Öffnung mit Augenmaß: Kultur im Sommer 2020

Der Masterplan Kultur BW beschreibt notwendige Hilfen und Öffnungsszenarien für den Kulturbereich des Landes Baden-Württemberg. In einem ersten Schritt sind seit dem 20. April 2020 öffentliche Bibliotheken und Archive unter strengen Auflagen zum Infektionsschutz wieder geöffnet.

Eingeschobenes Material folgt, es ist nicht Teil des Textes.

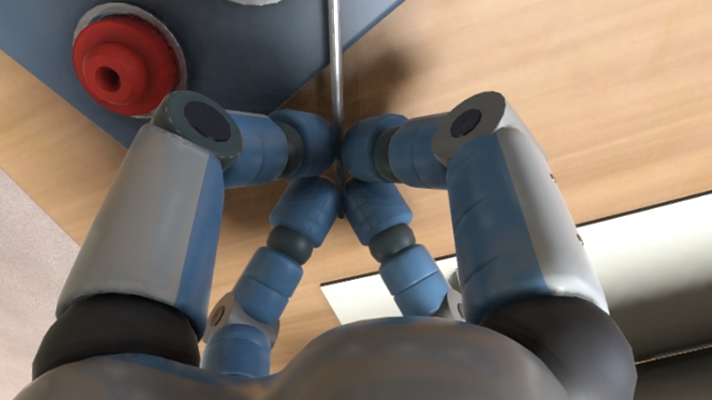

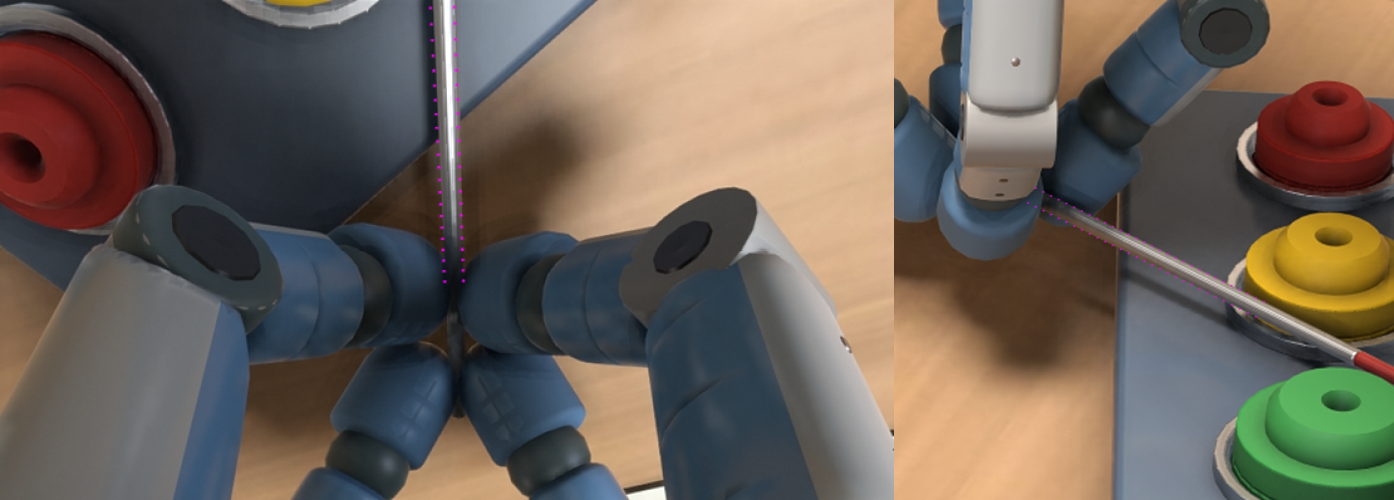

Seit 6. Mai 2020 haben Museen, Freilichtmuseen und Ausstellungshäusern die Möglichkeit, wieder zu öffnen. Die meisten staatlichen Museen haben seit dem 12. Mai wieder für das Publikum geöffnet. Für die Museen wurde im engen Dialog mit den Landesmuseen und dem Museumsverband Baden-Württemberg Hinweise für den täglichen Betrieb, den Schutz der Beschäftigten und des Publikums erarbeitet. Auch Führungen und museumspädagogische Angebote für Kleingruppen bis 4 Personen seien bereits möglich.

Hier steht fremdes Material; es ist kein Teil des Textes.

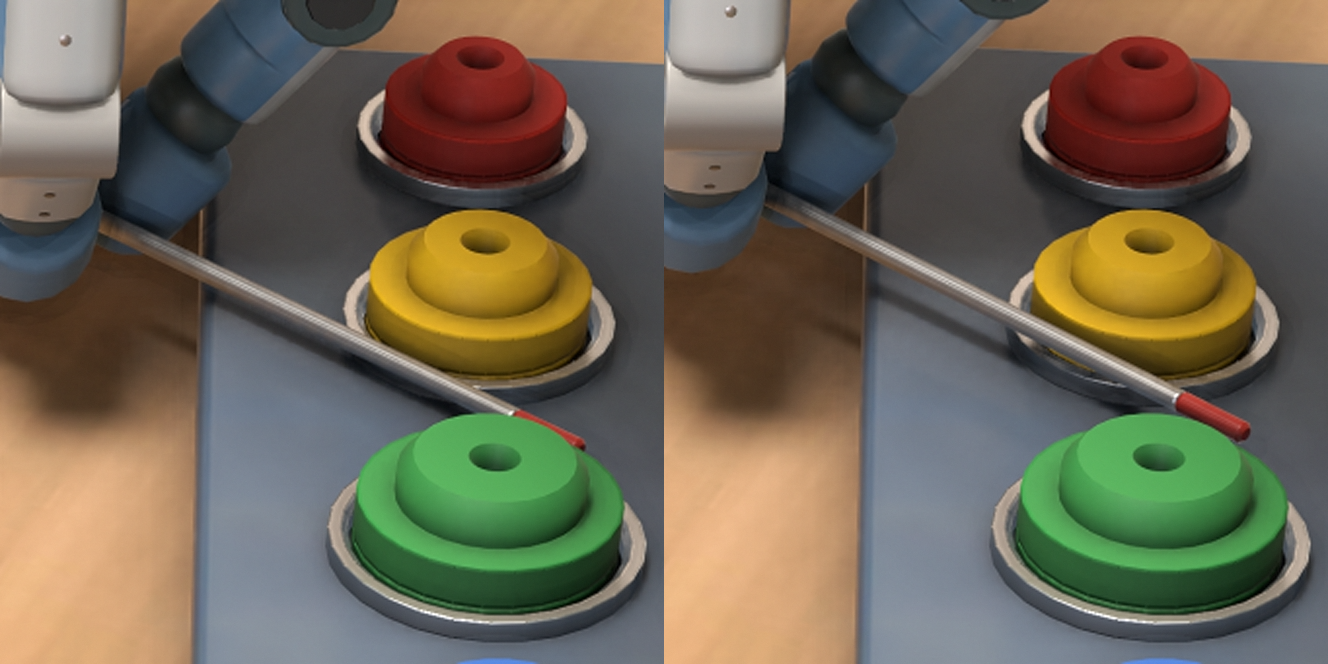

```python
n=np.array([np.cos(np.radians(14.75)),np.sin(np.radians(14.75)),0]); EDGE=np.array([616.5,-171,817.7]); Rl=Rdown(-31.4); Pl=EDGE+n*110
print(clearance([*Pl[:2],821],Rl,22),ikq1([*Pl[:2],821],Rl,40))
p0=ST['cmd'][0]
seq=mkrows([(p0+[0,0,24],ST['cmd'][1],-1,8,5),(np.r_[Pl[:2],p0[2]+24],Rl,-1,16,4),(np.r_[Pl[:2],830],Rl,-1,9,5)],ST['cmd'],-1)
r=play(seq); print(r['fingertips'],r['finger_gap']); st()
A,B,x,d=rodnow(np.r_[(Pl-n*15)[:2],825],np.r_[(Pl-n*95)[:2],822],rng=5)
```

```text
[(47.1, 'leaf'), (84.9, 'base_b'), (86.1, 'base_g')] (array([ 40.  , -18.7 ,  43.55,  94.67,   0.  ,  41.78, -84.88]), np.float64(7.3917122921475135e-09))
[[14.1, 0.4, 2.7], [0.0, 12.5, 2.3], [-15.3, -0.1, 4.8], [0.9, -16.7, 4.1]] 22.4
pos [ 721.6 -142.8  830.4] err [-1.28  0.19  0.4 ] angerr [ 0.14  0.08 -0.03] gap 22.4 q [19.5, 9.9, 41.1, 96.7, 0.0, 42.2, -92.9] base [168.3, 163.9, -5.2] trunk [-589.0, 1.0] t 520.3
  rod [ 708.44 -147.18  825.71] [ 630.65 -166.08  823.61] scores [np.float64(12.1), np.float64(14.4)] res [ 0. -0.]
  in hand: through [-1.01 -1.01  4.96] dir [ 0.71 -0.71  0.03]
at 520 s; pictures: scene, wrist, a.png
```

Im Bereich der Theater, Bühnen, Soziokulturellen Zentren, Konzerthallen und anderen kulturellen Veranstaltungsorten ist in den kommenden Wochen ebenfalls eine stufenweise Öffnung geplant. Dabei müssen die Bereiche vor, auf und hinter der Bühne berücksichtigt werden.

Kleine künstlerische Veranstaltungsformate mit weniger als 100 Beteiligten sollen ab 1. Juni 2020 wieder möglich sein, wenn die räumlichen Bedingungen das zulassen und die Einhaltung von Hygiene- und Abstandsvorgaben zum Schutz des Publikums und der Mitwirkenden garantiert werden kann. Das können zum Beispiel Kammermusik, kleine Pop- oder Jazzkonzerte, Liederabende, Lesungen, Solistenauftritte, Theater- und Tanzaufführungen in kleiner Besetzung sein. Die rechtlichen Voraussetzungen dafür sollen  rechtzeitig in der Corona-Verordnung geschaffen werden.

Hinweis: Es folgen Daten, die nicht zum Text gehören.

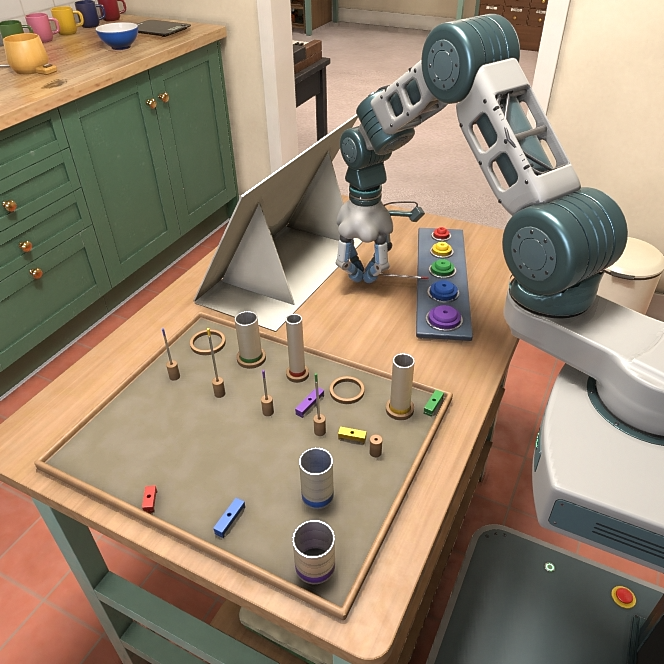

Weitere Schritte zur Ermöglichung von Veranstaltungen sollen folgen. Für einen möglichen Spiel- und Vorstellungsbetriebs von Theater, Tanz und Musik sei es wichtig, dass der Probenbetrieb möglich ist. Ab sofort dürfe daher der Probenbetrieb mit mehr als fünf Personen für professionelle Theater, Orchester sowie Chöre unter Einhaltung strenger Sicherheitsmaßnahmen wieder aufgenommen werden. Zu den Sicherheitsmaßnahmen gehörten unter anderem:

  • die Notwendigkeit eines Sicherheitskonzepts für die Durchführung der Probenarbeit.
  • die Einhaltung der zum Infektionsschutz und Arbeitsschutz gebotenen Standards. Die jeweils aktuell geltenden Empfehlungen für den Proben- und Spielbetrieb der gesetzlichen Unfallversicherung (VBG) sind einzuhalten.
  • die Freiwilligkeit der Teilnahme an Präsenzproben für Angehörige sogenannter Risikogruppen.
  • Um den Schutz der Künstler zu gewährleisten, wird ein Verfahren mit regelmäßigen Corona-Test bei professionellen Ensembles geprüft. Einzelunterricht ist im Bereich der Amateurmusik analog zu den Regelungen möglich, die für öffentliche Musikschulen gelten. Proberegelungen für mehr als 5 Personen werden hier gemeinsam mit den Verbänden und Vereinen in einem nächsten Schritt entwickelt, sobald die Corona-Verordnung dies zulässt.
  • Kulturbetriebe, Theater und musikalische Ensembles brauchen Planungssicherheit. Das Ministerium hat deshalb am 5. Mai gemeinsam mit der Stadt Karlsruhe und der Stadt Stuttgart die reguläre Spielzeit 2019/20 der beiden Staatstheater in Karlsruhe und Stuttgart abgesagt.

Damit wird bis zum Ende der aktuellen Spielzeit und bis 31. August das vorgesehene Programm nicht wie geplant stattfinden. Diesem Vorgehen sind andere Theater bereits gefolgt. Programme außerhalb des ursprünglich geplanten Spielplans werden auch an diesen Häusern möglich sein.